The version they performed was spelled "Maggie Mae" on the track listing and all four Beatles were credited as arrangers of the traditional song, thus allowing them to collect the writers' share of the publishing income for this public domain song. At 39 seconds long, it is the second-shortest song released on an official Beatles album (the shortest being "Her Majesty", at 23 seconds). It was also the first cover song to appear on an album since "Act Naturally" was recorded in June 1965 as the last recorded song for the group's album Help!

This song and "Dig It" appear on the Let It Be album, but are not included on the Let It Be... Naked album. Let It Be... Naked did include "Maggie Mae" on the bonus disc, "Fly on the Wall" at 17 minutes and 30 seconds. This extends beyond the 39 seconds included on the original Let it Be and segues at 54 seconds into "I Fancy Me Chances" as McCartney sings "Take it Maggie...oh, I fancy me chances with you".

The song had been a staple of the repertoire of the Quarrymen, the skiffle group formed by Lennon that evolved into the Beatles in 1960. Lennon was still making home recordings of the song shortly before his death in 1980. These instances demonstrate an important personal connection to the song for Lennon and may have contributed to the snippet being included on the album Let It Be.

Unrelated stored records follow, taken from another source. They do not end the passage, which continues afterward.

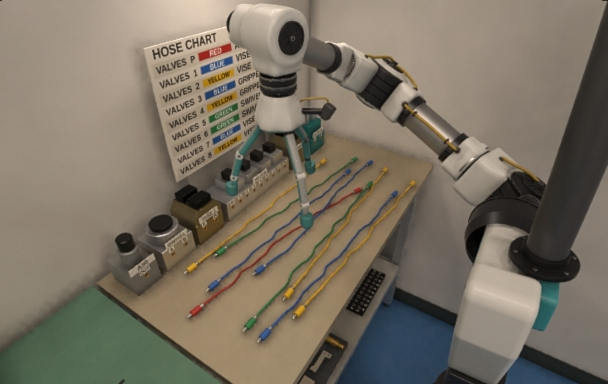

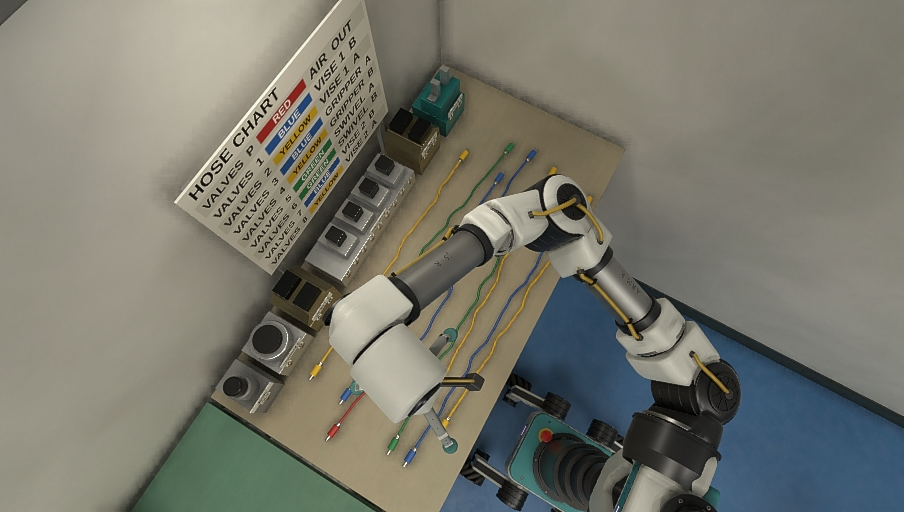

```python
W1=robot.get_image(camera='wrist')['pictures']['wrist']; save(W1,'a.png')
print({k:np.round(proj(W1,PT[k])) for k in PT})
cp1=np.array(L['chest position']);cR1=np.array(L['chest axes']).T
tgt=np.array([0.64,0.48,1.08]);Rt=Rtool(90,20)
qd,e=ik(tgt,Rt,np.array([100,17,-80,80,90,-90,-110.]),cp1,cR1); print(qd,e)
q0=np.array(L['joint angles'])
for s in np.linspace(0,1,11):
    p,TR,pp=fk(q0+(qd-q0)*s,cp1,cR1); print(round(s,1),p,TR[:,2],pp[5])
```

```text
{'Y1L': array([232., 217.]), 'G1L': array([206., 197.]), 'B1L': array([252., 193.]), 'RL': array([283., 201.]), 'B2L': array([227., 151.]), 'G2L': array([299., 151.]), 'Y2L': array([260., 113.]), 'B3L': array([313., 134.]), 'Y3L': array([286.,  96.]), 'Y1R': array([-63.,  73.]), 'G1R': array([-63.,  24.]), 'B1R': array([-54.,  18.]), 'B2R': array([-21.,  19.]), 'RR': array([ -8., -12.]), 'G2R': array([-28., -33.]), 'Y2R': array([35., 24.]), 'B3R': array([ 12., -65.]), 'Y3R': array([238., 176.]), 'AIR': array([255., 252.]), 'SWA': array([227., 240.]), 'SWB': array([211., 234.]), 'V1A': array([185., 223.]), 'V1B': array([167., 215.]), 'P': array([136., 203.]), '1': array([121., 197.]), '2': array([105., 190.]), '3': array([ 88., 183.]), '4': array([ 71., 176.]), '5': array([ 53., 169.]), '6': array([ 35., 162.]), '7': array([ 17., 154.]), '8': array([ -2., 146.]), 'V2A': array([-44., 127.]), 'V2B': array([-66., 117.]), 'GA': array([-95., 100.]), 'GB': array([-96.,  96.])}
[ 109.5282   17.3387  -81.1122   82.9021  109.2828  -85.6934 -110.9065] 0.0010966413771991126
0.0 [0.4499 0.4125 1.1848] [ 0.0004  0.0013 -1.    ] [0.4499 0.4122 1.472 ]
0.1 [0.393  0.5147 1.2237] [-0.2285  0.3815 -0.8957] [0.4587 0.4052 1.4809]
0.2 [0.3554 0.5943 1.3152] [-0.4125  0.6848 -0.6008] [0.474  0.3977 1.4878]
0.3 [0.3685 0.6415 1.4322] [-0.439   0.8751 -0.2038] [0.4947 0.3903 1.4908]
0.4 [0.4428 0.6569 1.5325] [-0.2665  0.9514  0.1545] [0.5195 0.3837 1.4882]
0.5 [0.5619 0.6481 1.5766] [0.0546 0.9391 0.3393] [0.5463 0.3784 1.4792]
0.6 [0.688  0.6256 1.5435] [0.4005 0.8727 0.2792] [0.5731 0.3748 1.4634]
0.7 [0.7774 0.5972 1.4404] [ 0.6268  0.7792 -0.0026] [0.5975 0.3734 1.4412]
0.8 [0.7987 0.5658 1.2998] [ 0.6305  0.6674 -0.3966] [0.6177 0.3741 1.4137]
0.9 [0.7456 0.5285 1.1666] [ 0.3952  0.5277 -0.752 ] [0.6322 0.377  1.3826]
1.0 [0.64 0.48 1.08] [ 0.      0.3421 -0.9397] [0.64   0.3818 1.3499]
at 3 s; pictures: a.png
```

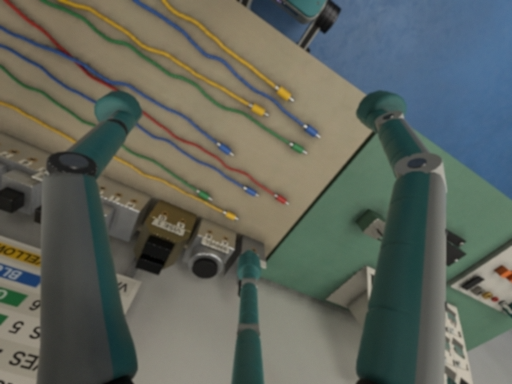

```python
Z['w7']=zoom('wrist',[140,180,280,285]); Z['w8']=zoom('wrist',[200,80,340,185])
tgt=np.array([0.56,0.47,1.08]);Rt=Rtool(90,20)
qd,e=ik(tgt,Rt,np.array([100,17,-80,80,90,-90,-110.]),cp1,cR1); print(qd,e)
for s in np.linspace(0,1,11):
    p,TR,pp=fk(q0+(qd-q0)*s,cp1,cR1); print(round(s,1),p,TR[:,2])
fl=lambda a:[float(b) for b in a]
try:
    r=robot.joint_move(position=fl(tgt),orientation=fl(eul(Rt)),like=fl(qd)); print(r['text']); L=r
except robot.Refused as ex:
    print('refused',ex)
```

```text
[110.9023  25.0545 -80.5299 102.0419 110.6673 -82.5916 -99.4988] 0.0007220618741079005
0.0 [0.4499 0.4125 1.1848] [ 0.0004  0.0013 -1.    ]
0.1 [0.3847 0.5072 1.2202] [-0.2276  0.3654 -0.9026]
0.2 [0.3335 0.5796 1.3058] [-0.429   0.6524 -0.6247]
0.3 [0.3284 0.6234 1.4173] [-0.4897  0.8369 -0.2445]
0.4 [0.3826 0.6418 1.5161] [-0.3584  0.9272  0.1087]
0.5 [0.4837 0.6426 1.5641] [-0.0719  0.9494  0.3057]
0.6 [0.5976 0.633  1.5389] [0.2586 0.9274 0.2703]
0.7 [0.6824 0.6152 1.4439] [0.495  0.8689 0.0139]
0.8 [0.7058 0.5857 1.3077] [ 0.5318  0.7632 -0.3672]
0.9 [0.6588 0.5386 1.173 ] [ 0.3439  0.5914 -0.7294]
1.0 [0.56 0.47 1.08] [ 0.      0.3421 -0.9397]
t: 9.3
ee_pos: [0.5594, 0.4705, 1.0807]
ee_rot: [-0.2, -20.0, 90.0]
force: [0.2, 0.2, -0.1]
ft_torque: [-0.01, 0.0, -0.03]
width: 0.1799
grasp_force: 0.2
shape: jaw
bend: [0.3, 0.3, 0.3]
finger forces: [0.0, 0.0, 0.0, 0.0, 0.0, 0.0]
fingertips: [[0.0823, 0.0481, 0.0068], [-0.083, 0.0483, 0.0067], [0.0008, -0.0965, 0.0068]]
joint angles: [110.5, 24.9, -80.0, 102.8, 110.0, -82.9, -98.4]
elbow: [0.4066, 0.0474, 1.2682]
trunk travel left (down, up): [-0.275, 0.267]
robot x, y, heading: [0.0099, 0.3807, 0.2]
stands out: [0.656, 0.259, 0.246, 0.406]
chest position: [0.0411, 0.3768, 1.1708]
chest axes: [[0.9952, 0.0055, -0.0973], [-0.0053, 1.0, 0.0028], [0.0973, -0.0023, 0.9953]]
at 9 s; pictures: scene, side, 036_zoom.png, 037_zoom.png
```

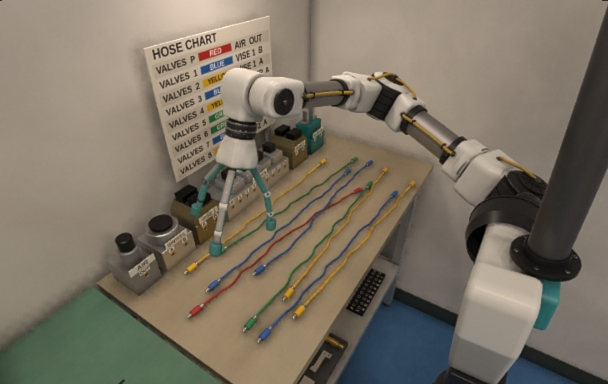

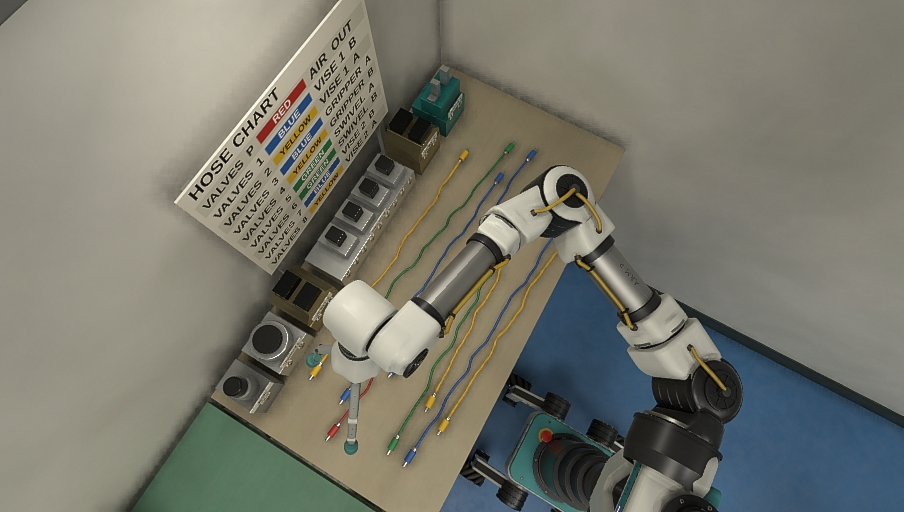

The song appears twice in the 2010 biopic Nowhere Boy. First, it is played for a teenage John Lennon by his mother, Julia, and he then learns to play it himself, both on the four-string banjo. Later in the film the song is shown as the first one played by Lennon's band the Quarrymen, though this was not in fact their first public appearance. A performance by the cast (as "The Nowhere Boys") appears on the film's soundtrack album. This version of the song is credited to British musician and songwriter Wally Whyton.

The song is sung in the 2017 film Pirates of the Caribbean: Dead Men Tell No Tales, by a character named Uncle Jack, portrayed by McCartney.

===Personnel===
- John Lennon – vocal, acoustic guitar (Gibson J-200)
- Paul McCartney – vocal, acoustic guitar (Martin D-28)
- George Harrison – bass-line on electric guitar (Fender Telecaster)
- Ringo Starr – drums

Personnel per Ian MacDonald

==Other uses==
Rod Stewart has said that this folk song inspired his 1971 hit single "Maggie May", which was number one in the United States, the United Kingdom, Australia and Canada.